Integrated Disease Surveillance and Response System


Directorate General Health Services Khyber Pakhtunkhwa


A number of health information systems (HIS) to capture data on communicable diseases under different public initiatives are operational in Khyber Pakhtunkhwa (KP). These systems, however, work in silos each focusing on the monitoring the activity or disease of its own interest. The province frequently faces emergency situations but it does not have system to provide regular, timely, and valid information on disease outbreaks and other health related disasters. The IDSRS is integrating existing HISs to establish one platform for timely and appropriately responding to the outbreaks of communicable diseases.

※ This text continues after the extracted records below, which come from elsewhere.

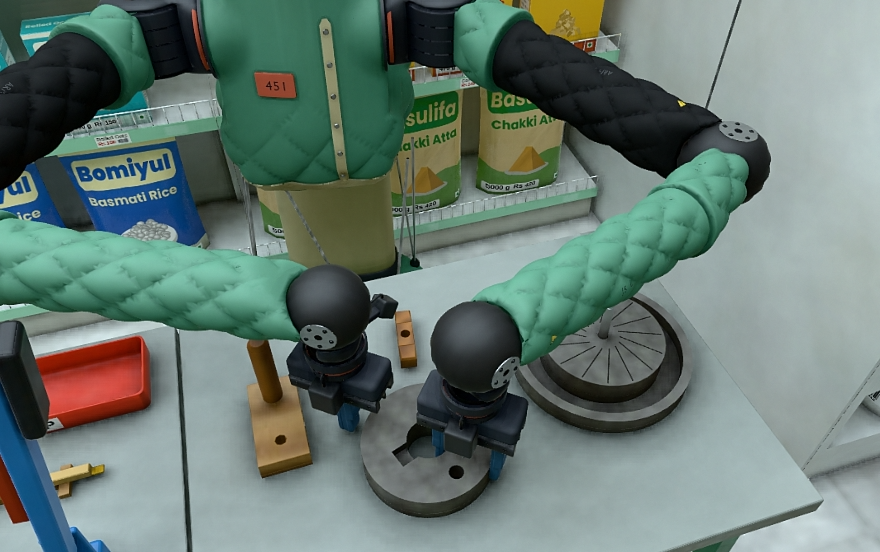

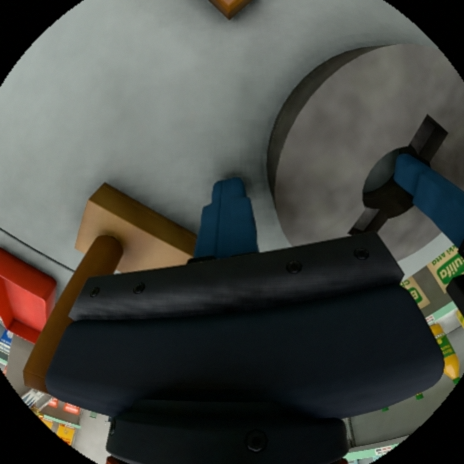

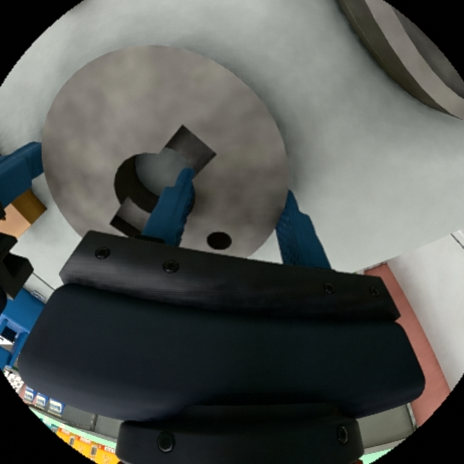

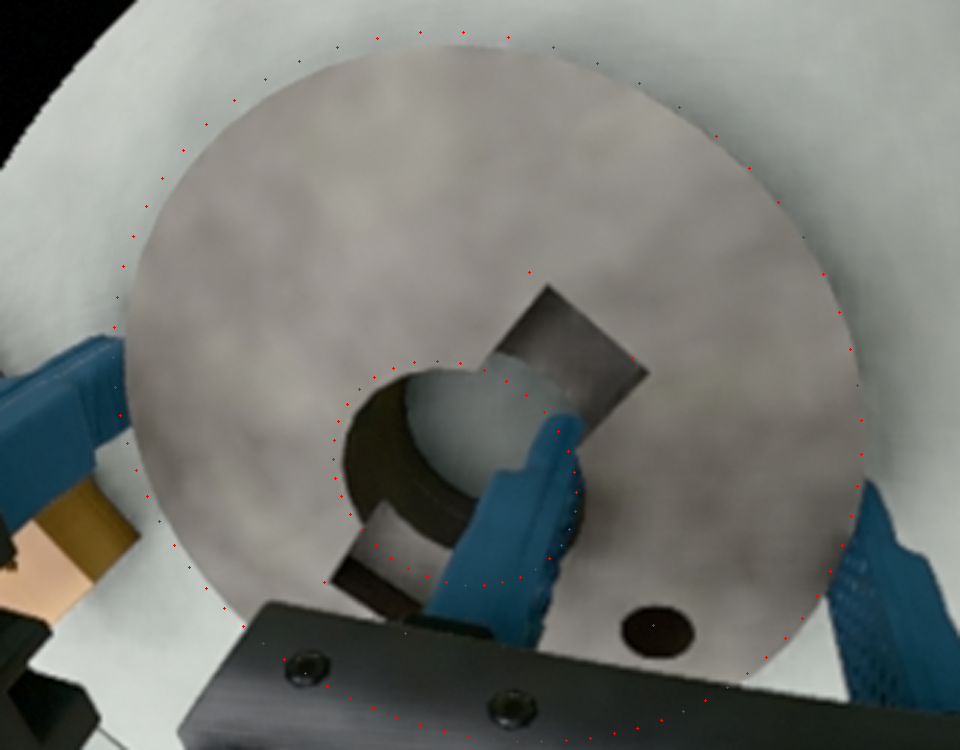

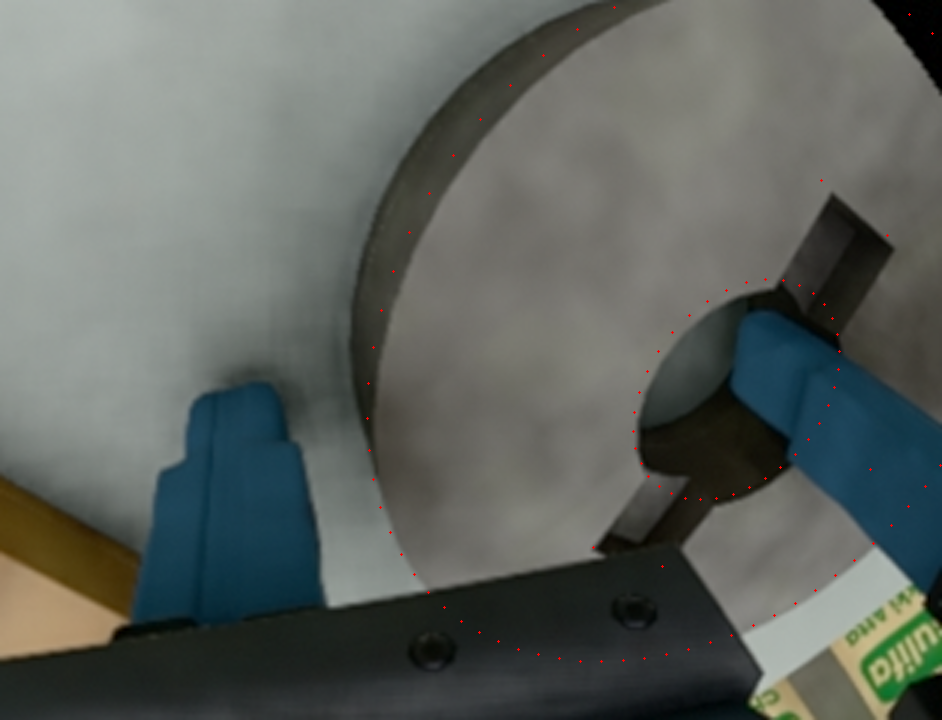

Consolidated guidelines have been developed for this purpose and health care professional/staff, and community groups are being trained to run the system effectively. The pilot is also helping the government in establishing first public health lab in any province to do testing for communicable diseases. As per its commitment to implementing international Health Regulations (IHR 2005), Pakistan has to establish an integrated disease surveillance and response system.


All public sector hospitals/health facilities service users are the direct beneficiaries of the pilot. Around 5% of the population (285,000) people living in target districts irrespective of ages and gender will directly benefit from the intervention. The pilot will also benefit a large number of health care professional/support staff indirectly. Specific information and disaggregated data on beneficiaries would become available once the pilot ends in July 2017. The project has been scaled up across the province.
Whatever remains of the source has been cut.